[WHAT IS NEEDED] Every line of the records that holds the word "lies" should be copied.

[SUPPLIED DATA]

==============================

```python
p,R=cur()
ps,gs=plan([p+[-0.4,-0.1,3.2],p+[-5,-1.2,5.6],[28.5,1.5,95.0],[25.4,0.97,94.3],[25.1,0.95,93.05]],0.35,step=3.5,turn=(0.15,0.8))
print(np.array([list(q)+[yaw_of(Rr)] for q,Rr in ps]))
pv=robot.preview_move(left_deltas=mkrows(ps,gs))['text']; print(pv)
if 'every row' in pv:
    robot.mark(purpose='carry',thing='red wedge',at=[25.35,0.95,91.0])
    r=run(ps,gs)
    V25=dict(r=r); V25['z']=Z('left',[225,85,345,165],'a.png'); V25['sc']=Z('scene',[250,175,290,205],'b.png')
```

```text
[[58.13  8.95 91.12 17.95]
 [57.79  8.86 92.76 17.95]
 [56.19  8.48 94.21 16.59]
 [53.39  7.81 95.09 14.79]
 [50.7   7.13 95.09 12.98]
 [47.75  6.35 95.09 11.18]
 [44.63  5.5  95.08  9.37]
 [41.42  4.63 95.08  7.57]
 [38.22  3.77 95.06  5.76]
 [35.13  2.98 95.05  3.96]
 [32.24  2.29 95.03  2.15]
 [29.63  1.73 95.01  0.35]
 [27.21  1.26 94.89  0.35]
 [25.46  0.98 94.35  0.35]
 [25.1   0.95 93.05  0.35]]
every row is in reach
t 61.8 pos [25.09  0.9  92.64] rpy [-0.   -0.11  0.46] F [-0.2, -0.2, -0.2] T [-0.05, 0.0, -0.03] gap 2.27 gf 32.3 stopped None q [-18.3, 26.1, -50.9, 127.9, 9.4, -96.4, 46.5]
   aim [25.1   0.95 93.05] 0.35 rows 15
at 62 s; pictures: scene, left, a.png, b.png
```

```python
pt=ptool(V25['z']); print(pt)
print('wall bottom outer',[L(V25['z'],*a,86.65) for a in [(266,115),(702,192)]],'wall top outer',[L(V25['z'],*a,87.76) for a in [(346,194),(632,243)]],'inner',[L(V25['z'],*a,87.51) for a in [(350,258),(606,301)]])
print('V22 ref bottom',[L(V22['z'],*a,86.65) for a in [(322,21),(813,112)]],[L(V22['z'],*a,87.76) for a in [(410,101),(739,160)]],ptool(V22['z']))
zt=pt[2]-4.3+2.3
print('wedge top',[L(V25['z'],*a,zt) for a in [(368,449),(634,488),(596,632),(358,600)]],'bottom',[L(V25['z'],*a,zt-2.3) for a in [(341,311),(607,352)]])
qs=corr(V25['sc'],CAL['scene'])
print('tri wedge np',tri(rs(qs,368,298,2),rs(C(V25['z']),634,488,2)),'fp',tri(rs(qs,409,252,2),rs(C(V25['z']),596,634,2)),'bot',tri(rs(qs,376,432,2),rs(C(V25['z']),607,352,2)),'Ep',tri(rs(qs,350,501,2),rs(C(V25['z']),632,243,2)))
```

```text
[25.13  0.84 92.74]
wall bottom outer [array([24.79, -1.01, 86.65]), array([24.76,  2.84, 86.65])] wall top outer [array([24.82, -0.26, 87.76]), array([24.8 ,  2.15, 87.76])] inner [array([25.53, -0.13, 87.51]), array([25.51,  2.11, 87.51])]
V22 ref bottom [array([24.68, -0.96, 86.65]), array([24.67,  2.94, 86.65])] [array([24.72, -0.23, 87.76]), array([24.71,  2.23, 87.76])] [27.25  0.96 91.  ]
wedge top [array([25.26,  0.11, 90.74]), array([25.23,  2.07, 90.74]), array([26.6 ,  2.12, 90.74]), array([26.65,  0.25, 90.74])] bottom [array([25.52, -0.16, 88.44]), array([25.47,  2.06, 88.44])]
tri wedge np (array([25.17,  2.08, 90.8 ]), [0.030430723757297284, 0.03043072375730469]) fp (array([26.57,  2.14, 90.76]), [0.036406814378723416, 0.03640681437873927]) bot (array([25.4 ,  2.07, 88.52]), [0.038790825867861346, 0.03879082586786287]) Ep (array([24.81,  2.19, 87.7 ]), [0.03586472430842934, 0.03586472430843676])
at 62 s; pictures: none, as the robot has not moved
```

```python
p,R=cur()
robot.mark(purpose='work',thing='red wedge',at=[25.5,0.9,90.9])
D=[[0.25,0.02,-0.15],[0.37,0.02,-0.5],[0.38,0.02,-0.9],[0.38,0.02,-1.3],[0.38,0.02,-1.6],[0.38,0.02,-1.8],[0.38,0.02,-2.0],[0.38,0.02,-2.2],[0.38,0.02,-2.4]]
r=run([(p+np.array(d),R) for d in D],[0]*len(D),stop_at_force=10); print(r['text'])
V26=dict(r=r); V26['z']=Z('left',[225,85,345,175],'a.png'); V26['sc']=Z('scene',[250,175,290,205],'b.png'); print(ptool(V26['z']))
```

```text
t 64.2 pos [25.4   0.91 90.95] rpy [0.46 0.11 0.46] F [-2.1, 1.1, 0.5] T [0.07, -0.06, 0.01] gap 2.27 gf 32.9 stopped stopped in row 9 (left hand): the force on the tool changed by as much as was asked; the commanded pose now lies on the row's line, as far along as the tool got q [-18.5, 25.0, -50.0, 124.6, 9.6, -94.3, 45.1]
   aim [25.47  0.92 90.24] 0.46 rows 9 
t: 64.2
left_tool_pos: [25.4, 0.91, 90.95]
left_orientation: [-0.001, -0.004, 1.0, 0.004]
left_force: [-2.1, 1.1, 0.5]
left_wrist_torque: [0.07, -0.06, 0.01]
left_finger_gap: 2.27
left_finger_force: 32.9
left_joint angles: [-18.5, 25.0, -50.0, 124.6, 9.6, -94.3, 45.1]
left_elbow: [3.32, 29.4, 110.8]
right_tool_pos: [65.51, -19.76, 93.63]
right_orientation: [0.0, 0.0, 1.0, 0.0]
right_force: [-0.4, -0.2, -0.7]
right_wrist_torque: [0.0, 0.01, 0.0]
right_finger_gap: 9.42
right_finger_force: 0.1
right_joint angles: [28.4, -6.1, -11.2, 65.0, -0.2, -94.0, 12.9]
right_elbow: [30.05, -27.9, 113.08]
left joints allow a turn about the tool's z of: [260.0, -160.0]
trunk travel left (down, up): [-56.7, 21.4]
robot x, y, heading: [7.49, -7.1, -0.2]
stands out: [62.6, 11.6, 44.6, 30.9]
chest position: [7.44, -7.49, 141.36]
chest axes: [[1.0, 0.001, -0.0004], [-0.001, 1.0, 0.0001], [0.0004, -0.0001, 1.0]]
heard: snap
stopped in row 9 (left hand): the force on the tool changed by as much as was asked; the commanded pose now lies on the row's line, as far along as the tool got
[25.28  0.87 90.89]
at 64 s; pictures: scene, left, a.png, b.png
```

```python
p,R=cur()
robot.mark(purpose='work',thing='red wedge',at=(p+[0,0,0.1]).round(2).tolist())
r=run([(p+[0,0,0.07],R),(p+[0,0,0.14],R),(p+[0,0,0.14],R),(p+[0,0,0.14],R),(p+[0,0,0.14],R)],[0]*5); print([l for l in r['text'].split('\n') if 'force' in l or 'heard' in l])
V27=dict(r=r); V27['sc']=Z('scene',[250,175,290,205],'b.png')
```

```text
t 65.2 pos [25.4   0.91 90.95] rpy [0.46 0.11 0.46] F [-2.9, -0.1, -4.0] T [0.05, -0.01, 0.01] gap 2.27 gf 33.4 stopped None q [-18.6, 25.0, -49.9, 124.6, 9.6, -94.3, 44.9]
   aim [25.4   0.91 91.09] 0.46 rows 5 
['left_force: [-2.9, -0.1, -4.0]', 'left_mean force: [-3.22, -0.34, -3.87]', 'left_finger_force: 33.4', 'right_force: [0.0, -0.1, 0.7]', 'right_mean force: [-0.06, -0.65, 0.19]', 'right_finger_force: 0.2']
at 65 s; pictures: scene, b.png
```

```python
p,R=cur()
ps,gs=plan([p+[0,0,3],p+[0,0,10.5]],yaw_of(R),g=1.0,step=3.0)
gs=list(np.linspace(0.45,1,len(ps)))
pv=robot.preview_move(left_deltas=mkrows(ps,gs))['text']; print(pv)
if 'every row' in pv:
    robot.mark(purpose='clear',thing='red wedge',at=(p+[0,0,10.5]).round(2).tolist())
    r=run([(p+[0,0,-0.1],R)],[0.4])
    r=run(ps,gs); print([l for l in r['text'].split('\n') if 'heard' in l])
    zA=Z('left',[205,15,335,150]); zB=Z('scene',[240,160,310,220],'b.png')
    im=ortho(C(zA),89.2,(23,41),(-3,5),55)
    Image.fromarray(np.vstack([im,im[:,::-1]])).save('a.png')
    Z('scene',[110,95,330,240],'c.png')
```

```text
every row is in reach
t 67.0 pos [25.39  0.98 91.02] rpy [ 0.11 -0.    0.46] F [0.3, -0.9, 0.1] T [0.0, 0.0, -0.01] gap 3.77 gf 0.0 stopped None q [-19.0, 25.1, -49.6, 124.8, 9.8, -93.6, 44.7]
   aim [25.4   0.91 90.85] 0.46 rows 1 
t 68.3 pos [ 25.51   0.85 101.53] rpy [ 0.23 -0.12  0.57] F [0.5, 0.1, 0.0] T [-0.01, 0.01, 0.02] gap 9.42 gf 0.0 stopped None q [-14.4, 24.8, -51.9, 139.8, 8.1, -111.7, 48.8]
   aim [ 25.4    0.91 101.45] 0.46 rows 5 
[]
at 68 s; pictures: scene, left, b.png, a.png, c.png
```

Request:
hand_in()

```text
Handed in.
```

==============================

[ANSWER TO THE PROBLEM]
t 64.2 pos [25.4   0.91 90.95] rpy [0.46 0.11 0.46] F [-2.1, 1.1, 0.5] T [0.07, -0.06, 0.01] gap 2.27 gf 32.9 stopped stopped in row 9 (left hand): the force on the tool changed by as much as was asked; the commanded pose now lies on the row's line, as far along as the tool got q [-18.5, 25.0, -50.0, 124.6, 9.6, -94.3, 45.1]
stopped in row 9 (left hand): the force on the tool changed by as much as was asked; the commanded pose now lies on the row's line, as far along as the tool got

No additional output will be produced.